- Born: 15 February 1931 (age 95) Shisen, Keishōnan-dō, Korea, Empire of Japan
- Education: Hosei University (BA)
- Occupations: Chairman and CEO, Maruhan
- Children: 7

Korean name
- Hangul: 한창우
- Hanja: 韓昌祐
- RR: Han Changu
- MR: Han Ch'angu

Japanese name (transcription)
- Kanji: 韓昌祐
- Katakana: ハン・チャンウ
- Revised Hepburn: Han Chan'u

Japanese name (reading)
- Kanji: 韓昌祐
- Hiragana: かん しょうゆう
- Revised Hepburn: Kan Shōyū

= Han Chang-woo =

Zainichi Korean businessman (born 1931)

Han Chang-woo (韓 昌祐, born February 15, 1931; read in Japanese as Han Chan'u or rarely Kan Shōyū) is a Korean-born Japanese businessman who is the CEO of the pachinko management company Maruhan (マルハン).

==Early life==
Han was born in Korea and secretly entered Japan in October 1945. He obtained Special Permanent Resident status and attended Hosei University, graduating with a degree in economics in 1952.

==Career==
Shortly after graduation, he took over a pachinko operation run by his brother-in-law in Kyoto. He founded Maruhan Corporation in 1972. Han became a Japanese national in 2002.

==Philanthropy==
He has announced that he intends to give away his entire fortune to foster Korean and Japanese relations before he dies.
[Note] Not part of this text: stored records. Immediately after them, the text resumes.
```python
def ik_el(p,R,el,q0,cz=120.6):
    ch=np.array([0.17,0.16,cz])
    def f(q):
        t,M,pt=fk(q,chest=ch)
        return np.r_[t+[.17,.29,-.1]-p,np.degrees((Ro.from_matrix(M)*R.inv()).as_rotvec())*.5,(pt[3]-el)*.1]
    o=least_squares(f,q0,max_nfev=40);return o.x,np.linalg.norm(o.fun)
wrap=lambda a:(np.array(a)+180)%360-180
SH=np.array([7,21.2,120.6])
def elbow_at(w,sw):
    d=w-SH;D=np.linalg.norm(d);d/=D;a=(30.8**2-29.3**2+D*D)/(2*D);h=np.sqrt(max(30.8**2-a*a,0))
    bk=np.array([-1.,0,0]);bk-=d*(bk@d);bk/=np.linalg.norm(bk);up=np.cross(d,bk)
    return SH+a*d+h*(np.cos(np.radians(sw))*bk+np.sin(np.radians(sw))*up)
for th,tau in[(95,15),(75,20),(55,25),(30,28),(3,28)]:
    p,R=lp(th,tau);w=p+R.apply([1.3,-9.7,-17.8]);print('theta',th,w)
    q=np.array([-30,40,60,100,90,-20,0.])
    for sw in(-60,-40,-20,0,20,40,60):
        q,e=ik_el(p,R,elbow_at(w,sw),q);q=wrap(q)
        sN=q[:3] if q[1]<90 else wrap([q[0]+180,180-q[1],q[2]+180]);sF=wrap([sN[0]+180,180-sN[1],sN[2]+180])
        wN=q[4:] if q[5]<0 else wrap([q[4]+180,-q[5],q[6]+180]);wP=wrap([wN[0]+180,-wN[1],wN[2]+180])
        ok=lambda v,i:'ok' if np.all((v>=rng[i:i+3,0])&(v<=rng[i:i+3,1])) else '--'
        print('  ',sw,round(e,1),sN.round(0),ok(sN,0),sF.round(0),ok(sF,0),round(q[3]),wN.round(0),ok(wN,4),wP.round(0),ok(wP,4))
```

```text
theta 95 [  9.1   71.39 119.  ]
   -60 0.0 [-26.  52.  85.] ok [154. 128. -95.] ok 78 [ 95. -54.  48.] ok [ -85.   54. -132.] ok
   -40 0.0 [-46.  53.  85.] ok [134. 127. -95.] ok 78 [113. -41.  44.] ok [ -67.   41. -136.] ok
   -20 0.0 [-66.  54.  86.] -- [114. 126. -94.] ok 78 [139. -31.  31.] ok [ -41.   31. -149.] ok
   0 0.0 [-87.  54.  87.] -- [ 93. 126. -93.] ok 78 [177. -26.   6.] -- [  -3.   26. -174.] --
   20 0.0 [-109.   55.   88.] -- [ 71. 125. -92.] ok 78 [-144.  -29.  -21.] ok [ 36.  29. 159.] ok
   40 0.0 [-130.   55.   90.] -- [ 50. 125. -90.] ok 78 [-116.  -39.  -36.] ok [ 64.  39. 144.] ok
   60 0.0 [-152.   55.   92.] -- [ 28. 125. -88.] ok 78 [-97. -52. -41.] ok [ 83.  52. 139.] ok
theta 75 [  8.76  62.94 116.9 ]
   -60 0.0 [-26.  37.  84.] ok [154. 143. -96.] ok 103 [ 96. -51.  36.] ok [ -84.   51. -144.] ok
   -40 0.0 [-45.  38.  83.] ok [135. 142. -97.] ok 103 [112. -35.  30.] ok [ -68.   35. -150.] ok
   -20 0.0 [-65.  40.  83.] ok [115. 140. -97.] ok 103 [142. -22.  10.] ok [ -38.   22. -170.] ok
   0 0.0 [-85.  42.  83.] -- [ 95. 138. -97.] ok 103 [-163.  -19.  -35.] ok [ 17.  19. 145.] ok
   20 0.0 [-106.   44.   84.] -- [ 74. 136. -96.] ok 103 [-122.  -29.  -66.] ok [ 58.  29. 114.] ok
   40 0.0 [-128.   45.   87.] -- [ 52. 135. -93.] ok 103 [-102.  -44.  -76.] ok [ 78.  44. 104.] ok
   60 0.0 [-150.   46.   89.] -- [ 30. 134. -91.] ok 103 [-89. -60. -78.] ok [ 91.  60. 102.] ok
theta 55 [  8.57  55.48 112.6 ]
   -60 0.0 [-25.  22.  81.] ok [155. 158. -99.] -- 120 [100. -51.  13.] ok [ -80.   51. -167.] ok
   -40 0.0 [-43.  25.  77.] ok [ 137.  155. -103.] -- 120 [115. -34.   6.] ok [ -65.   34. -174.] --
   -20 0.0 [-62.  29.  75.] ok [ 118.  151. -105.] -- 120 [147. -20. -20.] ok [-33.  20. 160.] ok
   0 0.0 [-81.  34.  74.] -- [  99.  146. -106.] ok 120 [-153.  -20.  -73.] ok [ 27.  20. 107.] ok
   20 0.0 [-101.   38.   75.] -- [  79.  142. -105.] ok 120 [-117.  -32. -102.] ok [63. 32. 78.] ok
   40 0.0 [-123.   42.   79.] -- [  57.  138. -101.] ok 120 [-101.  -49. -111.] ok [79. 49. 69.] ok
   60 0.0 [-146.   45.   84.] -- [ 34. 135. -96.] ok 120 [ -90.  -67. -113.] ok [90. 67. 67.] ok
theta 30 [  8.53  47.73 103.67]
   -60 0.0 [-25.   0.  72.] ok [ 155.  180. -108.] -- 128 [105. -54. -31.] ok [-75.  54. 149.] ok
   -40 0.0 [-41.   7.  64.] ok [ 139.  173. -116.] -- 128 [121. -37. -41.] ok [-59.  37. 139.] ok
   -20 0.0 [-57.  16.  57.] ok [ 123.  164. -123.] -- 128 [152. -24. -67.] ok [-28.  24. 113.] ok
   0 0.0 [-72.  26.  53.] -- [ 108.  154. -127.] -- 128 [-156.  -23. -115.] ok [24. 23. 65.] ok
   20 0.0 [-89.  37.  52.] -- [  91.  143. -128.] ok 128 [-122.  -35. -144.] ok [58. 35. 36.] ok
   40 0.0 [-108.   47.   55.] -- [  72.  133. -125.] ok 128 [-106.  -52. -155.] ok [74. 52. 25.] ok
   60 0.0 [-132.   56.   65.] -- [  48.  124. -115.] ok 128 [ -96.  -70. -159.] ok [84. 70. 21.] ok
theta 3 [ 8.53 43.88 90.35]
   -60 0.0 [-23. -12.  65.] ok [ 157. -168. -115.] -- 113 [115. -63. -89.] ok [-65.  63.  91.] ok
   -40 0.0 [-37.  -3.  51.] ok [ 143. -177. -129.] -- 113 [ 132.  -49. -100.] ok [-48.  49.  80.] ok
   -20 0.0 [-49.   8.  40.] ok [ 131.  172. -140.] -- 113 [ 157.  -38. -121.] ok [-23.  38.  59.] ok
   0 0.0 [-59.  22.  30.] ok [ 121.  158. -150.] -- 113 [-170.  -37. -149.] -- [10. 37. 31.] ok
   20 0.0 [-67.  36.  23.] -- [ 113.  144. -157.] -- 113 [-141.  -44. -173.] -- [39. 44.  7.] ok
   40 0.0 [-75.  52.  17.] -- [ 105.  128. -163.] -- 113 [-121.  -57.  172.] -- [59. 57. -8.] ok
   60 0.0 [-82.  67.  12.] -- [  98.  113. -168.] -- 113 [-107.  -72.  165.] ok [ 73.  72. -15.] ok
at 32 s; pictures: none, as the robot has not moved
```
More recently he has pledged to up his culture fund based in Japan to 140 billion won and an education fund in Korea to 10 billion won.

==Awards==
- Order of the Sacred Treasure, Third Class — 1999
- Sacheon Citizen Award (사천시민대상) — 2010

==Controversy==
A lawsuit was filed in September 2020 in the U.S. Territory of Guam, alleging that he had unlawfully taken away $300 million in stock owned by one of his daughters. The Suit also claims that Han Chang-woo's motivation for this action was to force his daughter to divorce her second husband, an African-American businessman and retired professional basketball player.